What is the difference between MRP and manufacturing ERP?
MRP (Materials Requirements Planning) is the foundational layer: calculating what to produce and what to purchase, when, and in what quantities, based on demand forecasts, current inventory, and lead times. Manufacturing ERP adds the full business cycle to MRP: quoting, sales orders, purchasing, job costing, accounts payable, accounts receivable, and financial reporting. A full manufacturing ERP is a system of record for the production operation from initial customer inquiry through final shipment and invoicing.
What happens when the ERP doesn't cover my operational needs?
Most manufacturers supplement their ERP with standalone tools or spreadsheets for quality management, supplier corrective actions, audit preparation, and cross-plant reporting. For organizations where this gap is significant and creates compliance risk or operational friction, a platform like Quickbase can connect to the ERP's data and provide the workflow flexibility the ERP was not configured to offer.

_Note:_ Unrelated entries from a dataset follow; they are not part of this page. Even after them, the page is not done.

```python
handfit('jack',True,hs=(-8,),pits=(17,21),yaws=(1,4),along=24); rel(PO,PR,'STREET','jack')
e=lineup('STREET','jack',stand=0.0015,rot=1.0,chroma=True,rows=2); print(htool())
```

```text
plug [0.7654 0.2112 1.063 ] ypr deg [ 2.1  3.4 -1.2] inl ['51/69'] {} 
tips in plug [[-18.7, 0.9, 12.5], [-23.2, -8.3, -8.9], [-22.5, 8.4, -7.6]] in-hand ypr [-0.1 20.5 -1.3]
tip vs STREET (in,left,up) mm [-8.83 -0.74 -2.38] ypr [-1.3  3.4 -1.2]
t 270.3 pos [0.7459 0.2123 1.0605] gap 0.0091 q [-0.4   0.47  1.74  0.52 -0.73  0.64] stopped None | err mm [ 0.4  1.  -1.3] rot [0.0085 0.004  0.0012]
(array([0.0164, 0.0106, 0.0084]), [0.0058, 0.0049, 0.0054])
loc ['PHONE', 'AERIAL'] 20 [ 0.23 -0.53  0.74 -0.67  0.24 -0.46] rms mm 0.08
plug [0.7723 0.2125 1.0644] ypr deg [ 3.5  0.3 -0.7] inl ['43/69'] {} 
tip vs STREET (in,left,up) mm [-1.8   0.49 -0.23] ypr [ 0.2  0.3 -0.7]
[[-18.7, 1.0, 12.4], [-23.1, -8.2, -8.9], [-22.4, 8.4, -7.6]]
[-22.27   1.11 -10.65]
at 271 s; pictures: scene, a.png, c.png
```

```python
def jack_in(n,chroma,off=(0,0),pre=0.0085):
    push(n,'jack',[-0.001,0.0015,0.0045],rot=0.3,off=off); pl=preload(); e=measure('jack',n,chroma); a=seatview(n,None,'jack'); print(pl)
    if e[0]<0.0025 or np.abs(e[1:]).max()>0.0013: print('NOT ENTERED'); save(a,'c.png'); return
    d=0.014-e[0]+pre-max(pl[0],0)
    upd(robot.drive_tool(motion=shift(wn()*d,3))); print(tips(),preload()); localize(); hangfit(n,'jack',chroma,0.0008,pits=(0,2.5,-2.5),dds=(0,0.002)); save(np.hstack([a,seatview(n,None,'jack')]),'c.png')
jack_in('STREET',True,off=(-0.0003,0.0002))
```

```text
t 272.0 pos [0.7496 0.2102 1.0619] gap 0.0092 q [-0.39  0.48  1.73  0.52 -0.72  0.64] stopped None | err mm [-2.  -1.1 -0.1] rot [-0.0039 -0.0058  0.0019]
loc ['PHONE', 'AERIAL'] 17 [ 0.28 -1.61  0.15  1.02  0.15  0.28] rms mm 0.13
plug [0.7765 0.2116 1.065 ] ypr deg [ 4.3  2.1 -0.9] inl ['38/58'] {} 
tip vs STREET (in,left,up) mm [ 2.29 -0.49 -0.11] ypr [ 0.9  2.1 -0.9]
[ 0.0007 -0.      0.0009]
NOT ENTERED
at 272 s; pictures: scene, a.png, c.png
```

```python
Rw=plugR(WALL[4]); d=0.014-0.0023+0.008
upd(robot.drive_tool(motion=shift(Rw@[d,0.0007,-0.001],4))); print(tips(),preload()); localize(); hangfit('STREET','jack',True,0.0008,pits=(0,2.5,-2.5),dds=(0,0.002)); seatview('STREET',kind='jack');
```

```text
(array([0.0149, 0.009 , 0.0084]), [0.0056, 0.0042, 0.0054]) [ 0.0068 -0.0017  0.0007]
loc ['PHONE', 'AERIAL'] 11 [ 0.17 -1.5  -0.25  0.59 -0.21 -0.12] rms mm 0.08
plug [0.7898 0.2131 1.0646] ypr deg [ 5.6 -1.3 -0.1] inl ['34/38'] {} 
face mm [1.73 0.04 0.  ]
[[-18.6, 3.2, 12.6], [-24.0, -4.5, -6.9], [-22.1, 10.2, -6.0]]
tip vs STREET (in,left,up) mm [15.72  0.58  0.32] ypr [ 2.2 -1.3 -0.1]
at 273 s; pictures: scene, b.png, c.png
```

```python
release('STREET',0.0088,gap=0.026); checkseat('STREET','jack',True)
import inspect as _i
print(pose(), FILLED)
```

Quickbase sits downstream of the manufacturing system rather than replacing it.
What is the best ERP for a job shop?
ECI M1 is purpose-built for job shop and make-to-order manufacturers, with a quoting module that builds estimates from historical job data and converts won quotes to sales orders with a single click. Shops quoting 50-100 jobs per month find this a meaningful efficiency gain. SAP S/4HANA also handles discrete manufacturing at enterprise scale, but the cost and complexity are disproportionate for most job shops. Katana is an option for smaller job shops that need basic production scheduling without ERP depth.